De oplossing is simpel, koop melk die enkel gepasteuriseerd is en dus niet gehomogeniseerd. Deze melk is te krijgen bij de boer of bij sommige delicatesse winkels. Als je toch bij de boer bent kun je beter proberen echte rauwe melk los te peuteren =)
Commentaar Ruud Herold op problemen met melk:
Het kan natuurlijk ook zo zijn dan men tegenwoordig een homogenisator toevoegt aan de melk en dat deze tegenwoordig de emulsie beter stabiliseren. Ik weet echter niet zeker of deze verklaring klopt en of het wettelijk toegestaan is dergelijke emulgatoren aan melk toe te voegen.
Augustus 2005:
Aanvullend commentaar van Steven uit België
:
Zo zag ik dat u in een voetnoot aangeeft dat het moeilijk is om van melk uit een pak kaas te maken daar de stremming soms niet goed wil lukken.
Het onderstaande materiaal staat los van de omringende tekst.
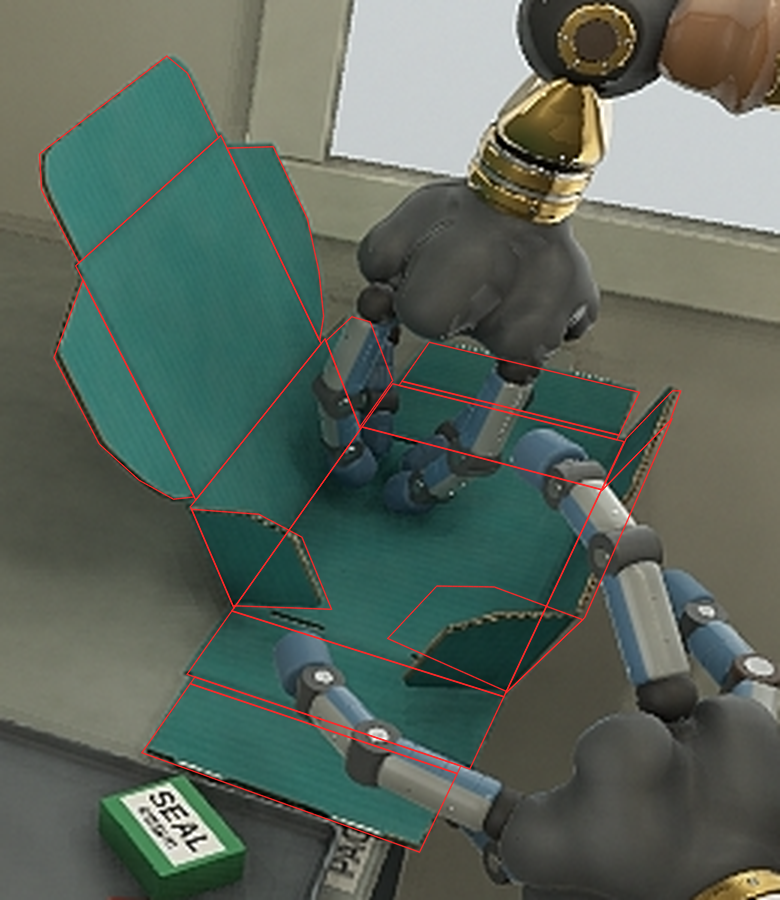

Dit kan ook komen doordat de melk gepasteuriseerd is, dit verminderd de hoeveelheid aanwezige calcium-ionen in de melk, wat dit probleem in de hand kan werken.

Bij Brouwland bieden ze een chloorcalcium oplossing aan die in een dosis van 5 à 6 ml per liter melk kan worden toegevoegd om dit probleem tegen te gaan. Brouwland is te vinden op www.brouwland.be  en de oplossing onder 091 - producten voor de zuivelbereiding.